Site information
- Type: Military airfield
- Controlled by: United States Army Air Forces

Location
- Coordinates: 43°39′28.80″N 010°37′05.69″E﻿ / ﻿43.6580000°N 10.6182472°E

Site history
- Built: 1943
- In use: 1943-1944

= Pontedera Airfield =

Abandoned military airfield in Italy

Pontedera Airfield is an abandoned military airfield in Italy, located within the town of Pontedera, in Tuscany in the administrative province of Pisa.

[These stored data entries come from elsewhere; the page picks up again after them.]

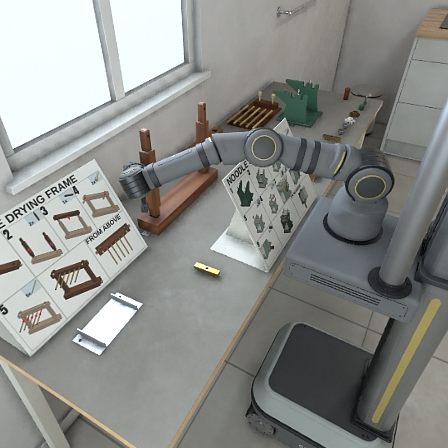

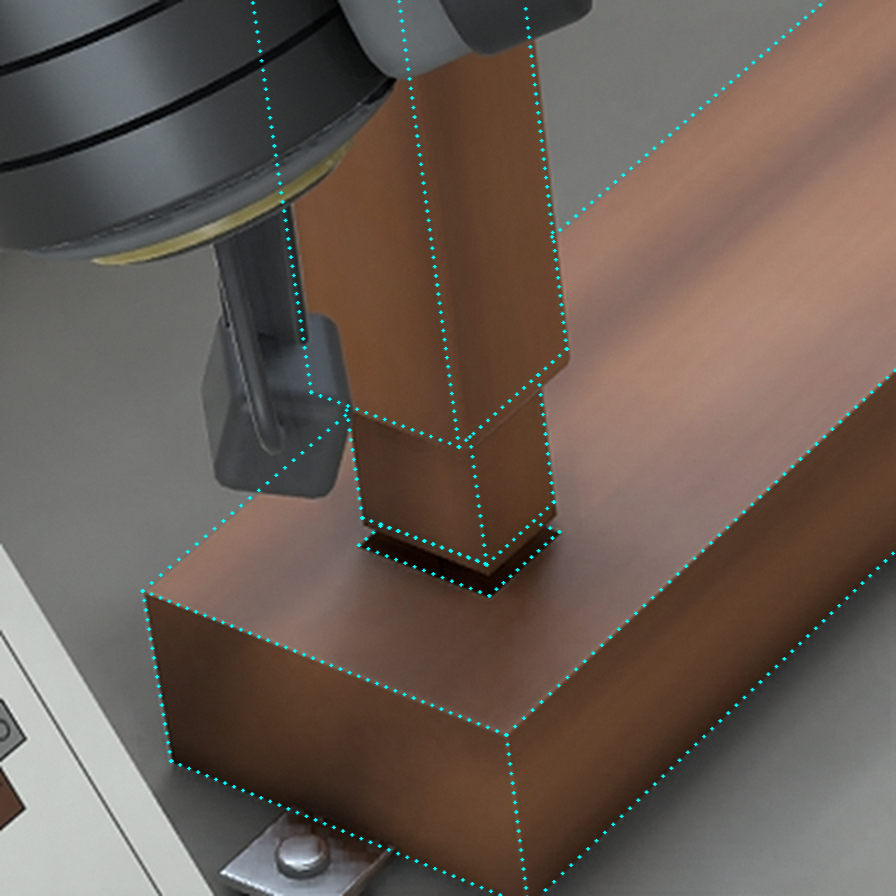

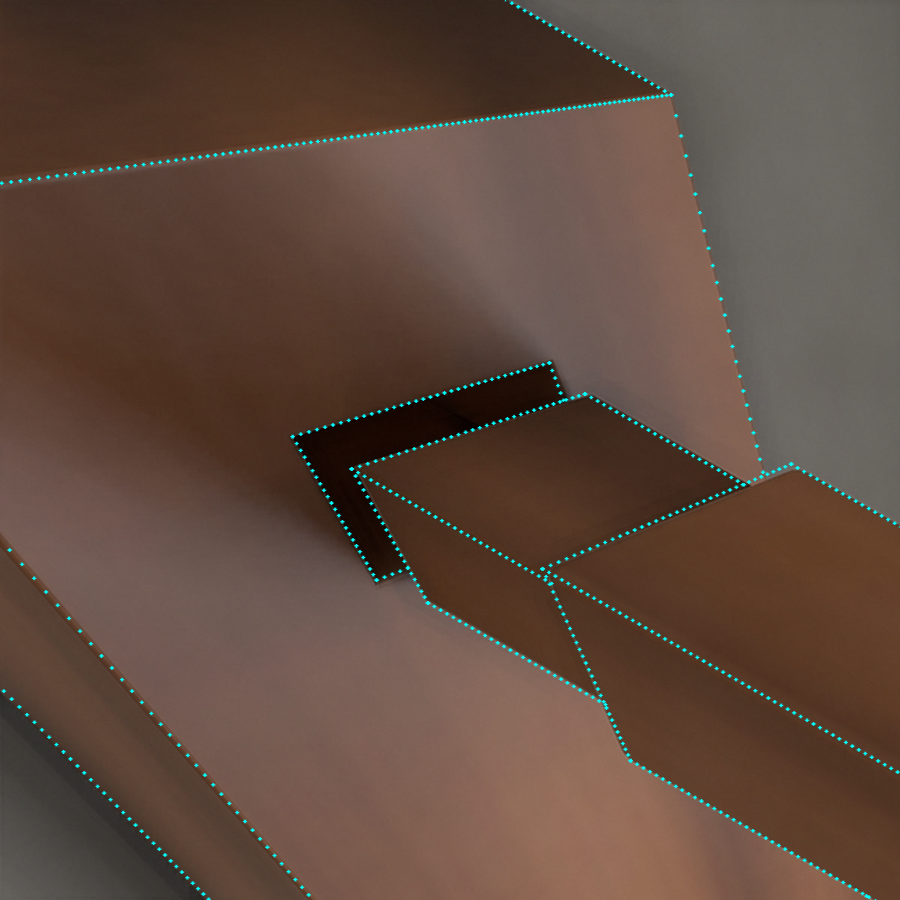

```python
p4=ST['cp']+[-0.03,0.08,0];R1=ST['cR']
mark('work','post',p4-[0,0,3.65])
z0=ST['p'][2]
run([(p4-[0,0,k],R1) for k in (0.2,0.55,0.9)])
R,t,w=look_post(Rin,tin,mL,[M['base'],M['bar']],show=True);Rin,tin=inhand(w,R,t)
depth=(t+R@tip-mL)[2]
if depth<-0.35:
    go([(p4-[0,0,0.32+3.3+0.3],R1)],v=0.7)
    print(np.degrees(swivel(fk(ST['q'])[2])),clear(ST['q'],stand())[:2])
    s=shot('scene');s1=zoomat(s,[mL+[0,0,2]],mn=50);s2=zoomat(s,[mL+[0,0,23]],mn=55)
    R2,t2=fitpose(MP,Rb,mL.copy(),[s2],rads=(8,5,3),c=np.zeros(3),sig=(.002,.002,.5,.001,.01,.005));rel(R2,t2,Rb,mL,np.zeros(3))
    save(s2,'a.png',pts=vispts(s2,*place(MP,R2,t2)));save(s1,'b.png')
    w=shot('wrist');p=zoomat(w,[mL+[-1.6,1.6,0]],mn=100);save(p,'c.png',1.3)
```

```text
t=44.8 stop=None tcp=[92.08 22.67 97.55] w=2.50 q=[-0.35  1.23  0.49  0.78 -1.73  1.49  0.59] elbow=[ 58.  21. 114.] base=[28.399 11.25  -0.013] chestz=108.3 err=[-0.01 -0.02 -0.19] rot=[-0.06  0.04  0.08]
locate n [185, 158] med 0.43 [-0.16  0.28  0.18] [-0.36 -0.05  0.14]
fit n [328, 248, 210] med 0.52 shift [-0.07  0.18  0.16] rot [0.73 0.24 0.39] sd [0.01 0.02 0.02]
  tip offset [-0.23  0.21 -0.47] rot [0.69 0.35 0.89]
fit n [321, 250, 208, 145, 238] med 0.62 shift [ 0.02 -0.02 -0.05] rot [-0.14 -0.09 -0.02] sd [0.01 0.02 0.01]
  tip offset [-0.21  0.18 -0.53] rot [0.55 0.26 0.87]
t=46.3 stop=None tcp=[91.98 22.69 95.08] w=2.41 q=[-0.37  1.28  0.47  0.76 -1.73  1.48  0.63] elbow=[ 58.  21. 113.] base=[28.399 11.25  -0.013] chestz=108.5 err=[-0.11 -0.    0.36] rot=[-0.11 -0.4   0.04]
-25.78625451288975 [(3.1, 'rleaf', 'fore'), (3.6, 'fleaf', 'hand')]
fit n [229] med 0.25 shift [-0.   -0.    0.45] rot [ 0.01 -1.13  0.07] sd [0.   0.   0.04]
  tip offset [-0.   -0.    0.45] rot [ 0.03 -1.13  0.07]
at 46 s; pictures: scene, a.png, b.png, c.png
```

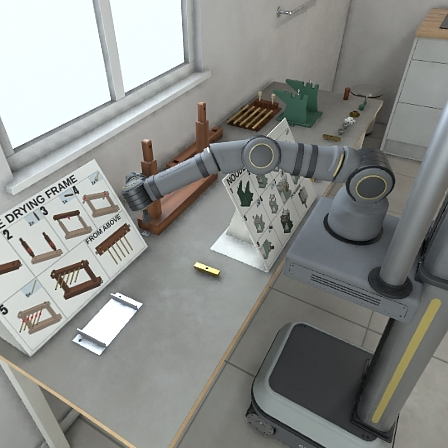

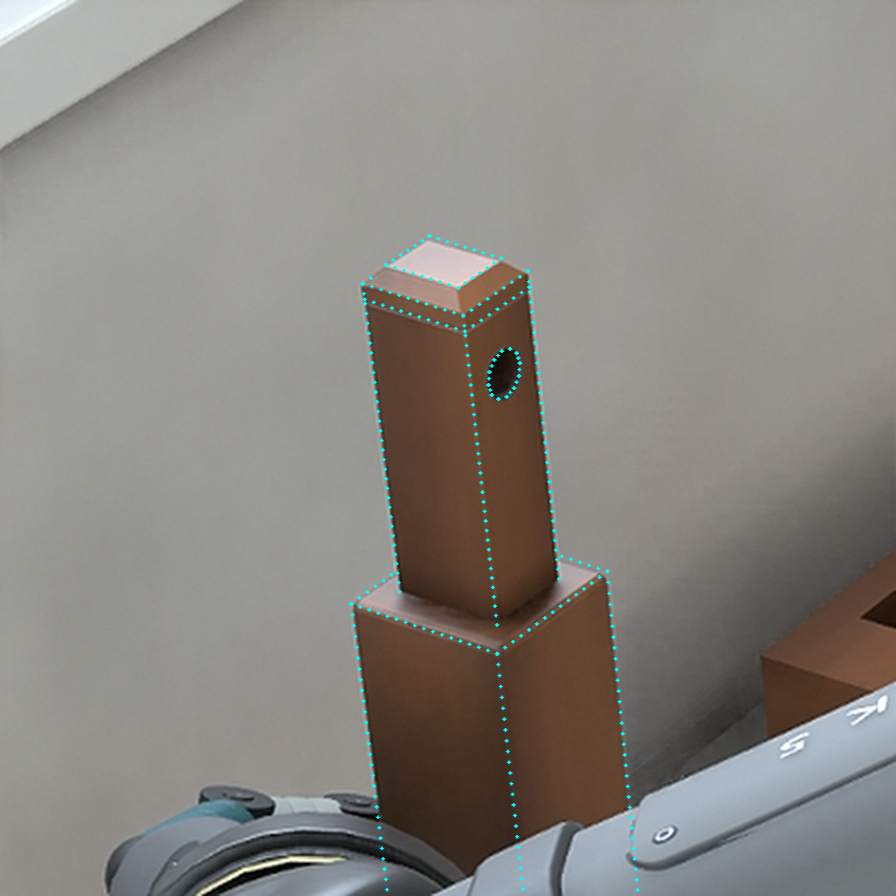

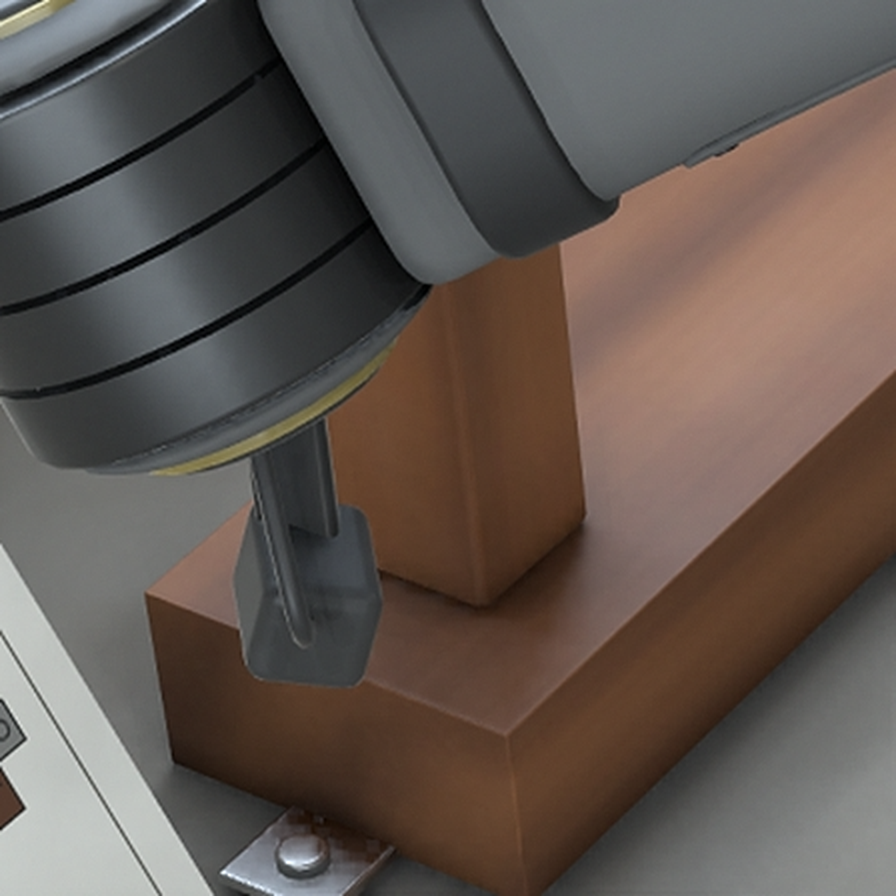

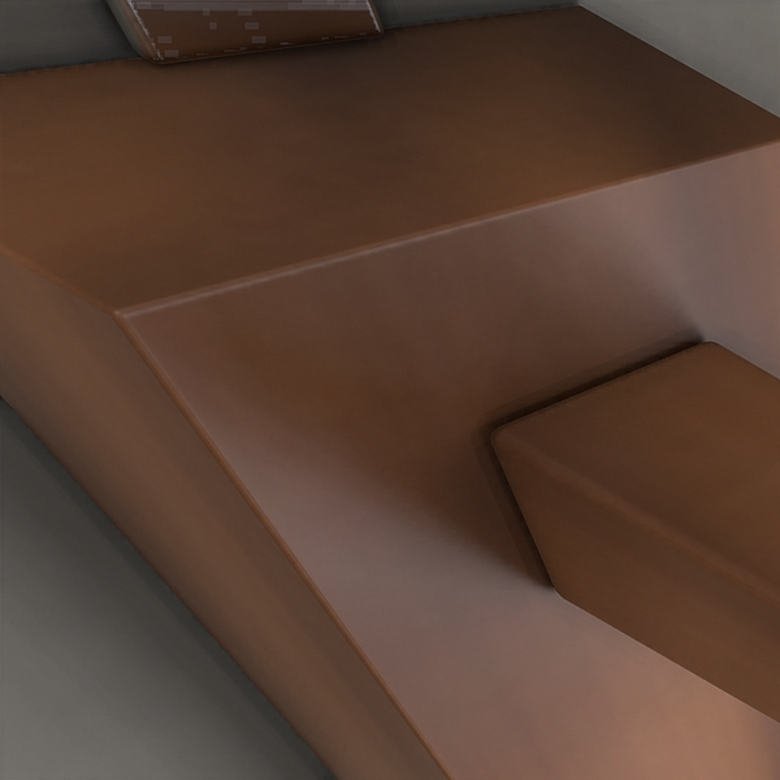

It was an all-weather temporary field built by the XII Engineer Command using a graded earth compacted surface, with a prefabricated hessian (burlap) surfacing known as PHS. PHS was made of an asphalt-impregnated jute which was rolled out over the compacted surface over a square mesh track (SMT) grid of wire joined in 3-inch squares. Pierced Steel Planking was also used for parking areas, as well as for dispersal sites, when it was available. In addition, tents were used for billeting and also for support facilities; an access road was built to the existing road infrastructure; a dump for supplies, ammunition, and gasoline drums, along with a drinkable water and minimal electrical grid for communications and station lighting.

Once completed it was turned over for use by the Twelfth Air Force 27th Fighter Group in late 1944 and early 1945 during the Italian Campaign, flying P-47 Thunderbolts. It was also the home of the 416th Night Fighter Squadron, which flew Bristol Beaufighters from the field between 27 March and 13 August 1945.

Today, the location of the airfield has been absorbed into the town. There is the remains of one runway visible in an industrial area.